Uma série de chaves e um trinco enfeitam a arte do novo CD de Zélia Duncan, Acesso. Já a capa, mostra uma bifurcação, com a cantora no meio, e várias portas fechadas. Todos esses signos representam os 15 anos que a cantora levou para encontrar o sucesso, que só aconteceu, em 95, a bordo da música Catedral. Tendo iniciado a carreira no começo dos anos 80, um período complicado para artistas que faziam uma ponte entre a MPB e o pop, a artista se encontrou nestes anos 90, bem mais promíscuos em termos musicais.

Acesso, produzido por Christiaan Oyens, parceiro de Marina Lima, mostra a cantora em seu melhor e mais sofisticado trabalho, flertando mais abertamente com a música eletrônica e com "canções tão artesanais que até dão a impressão de terem sido feitas com ajuda de sintetizadoras", como afirmou, Zélia, em entrevista por telefone. Esse momento de maior maturidade musical vai ser visto hoje, às 22h, na boate Fun House.

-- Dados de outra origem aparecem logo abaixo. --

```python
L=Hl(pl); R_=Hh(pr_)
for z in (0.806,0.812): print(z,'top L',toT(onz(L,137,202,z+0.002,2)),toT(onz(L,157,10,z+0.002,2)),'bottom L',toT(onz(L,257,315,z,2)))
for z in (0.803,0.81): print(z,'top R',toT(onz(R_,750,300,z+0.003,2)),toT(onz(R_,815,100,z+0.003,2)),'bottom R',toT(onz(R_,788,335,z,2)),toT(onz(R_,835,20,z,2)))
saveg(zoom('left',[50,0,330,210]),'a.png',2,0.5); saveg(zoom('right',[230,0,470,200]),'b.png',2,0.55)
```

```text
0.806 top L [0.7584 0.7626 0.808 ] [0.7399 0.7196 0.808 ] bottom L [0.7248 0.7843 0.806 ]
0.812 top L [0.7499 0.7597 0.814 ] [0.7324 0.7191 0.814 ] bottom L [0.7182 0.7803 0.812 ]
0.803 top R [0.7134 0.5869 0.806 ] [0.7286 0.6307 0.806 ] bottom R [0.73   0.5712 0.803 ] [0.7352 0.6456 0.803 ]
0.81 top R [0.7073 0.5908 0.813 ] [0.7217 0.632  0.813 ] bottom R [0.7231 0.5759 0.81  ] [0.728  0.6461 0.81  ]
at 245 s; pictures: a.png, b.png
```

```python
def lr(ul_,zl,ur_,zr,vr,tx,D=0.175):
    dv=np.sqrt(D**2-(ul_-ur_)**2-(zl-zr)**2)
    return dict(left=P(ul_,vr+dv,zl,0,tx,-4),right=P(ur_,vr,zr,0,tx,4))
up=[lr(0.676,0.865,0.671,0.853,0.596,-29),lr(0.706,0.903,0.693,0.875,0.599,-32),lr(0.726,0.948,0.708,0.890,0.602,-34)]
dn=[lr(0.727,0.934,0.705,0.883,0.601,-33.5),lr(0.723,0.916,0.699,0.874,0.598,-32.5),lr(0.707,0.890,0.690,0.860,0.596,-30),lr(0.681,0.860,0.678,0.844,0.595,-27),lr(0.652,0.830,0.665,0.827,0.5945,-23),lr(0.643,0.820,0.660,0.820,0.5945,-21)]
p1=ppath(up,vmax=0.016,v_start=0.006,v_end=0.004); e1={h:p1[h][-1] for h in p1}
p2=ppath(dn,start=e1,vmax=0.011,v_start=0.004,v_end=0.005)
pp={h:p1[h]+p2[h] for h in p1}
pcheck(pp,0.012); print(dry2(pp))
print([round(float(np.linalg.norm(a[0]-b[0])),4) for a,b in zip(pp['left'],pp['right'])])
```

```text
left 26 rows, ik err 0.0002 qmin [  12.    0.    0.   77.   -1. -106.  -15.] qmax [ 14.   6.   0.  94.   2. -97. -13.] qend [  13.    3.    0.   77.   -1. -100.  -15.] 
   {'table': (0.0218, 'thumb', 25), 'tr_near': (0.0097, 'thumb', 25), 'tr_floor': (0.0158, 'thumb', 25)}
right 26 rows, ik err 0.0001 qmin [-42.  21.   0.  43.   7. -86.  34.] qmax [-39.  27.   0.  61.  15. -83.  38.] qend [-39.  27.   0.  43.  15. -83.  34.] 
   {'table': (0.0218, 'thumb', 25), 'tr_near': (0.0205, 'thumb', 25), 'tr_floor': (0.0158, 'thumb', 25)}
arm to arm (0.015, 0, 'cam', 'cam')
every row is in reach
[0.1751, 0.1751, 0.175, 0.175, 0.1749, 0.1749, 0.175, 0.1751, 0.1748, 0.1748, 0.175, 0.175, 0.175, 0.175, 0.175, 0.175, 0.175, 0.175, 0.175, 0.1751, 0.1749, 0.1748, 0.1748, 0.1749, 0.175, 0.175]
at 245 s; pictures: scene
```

A apresentação de hoje vai ser a primeira de Zélia Duncan aqui na cidade e é uma oportunidade para a cantora conhecer o seu público recifense. "O público da minha música não é de milhões, mas é um número fiel, que venho conquistando aos poucos durante a minha longa carreira", atestou. Longa carreira, essa, que rendeu até um período cantando nos Emirados Árabes, período que lhe serviu de inspiração para compor o seu maior sucesso até hoje, Catedral, uma versão da música Cathedral Song, da cantora Tanita Tikaran.

"A letra de Catedral, fala de alguém exilado, só em um deserto, deserto esse que existia tanto como uma forma de linguagem quanto na realidade, pois lá nos Emirados Árabes existe um deserto. A letra original da música da Tanita Tikaran também fala de alguém exilado, principalmente no momento que ela canta: "Eu lhe vi da catedral". E essa catedral parece ser uma forma de se exilar das coisas. Nunca gostei muito de versões, mas Catedral pagou a minha língua. Eu cheguei a enviar a letra da minha versão para a Tanita, que aprovou a história que tinha criado em cima da canção dela", revelou.

"Eu podia ficar repetindo uma música como Catedral infinitamente, seria muito fácil, mas preferi arriscar". A busca de fugir da "maldição" do primeiro sucesso fez Zélia procurar outros vôos, como o bem sucedido CD Intimidade e o recente Acesso, que traz uma seleção de canções de amor buscando acesso no meio de uma série de "encontros no meio de tantos desencontros", como são, por exemplo, Quase Sem Querer, uma "cover da Legião Urbana que eu coloquei bem escondidinha no CD".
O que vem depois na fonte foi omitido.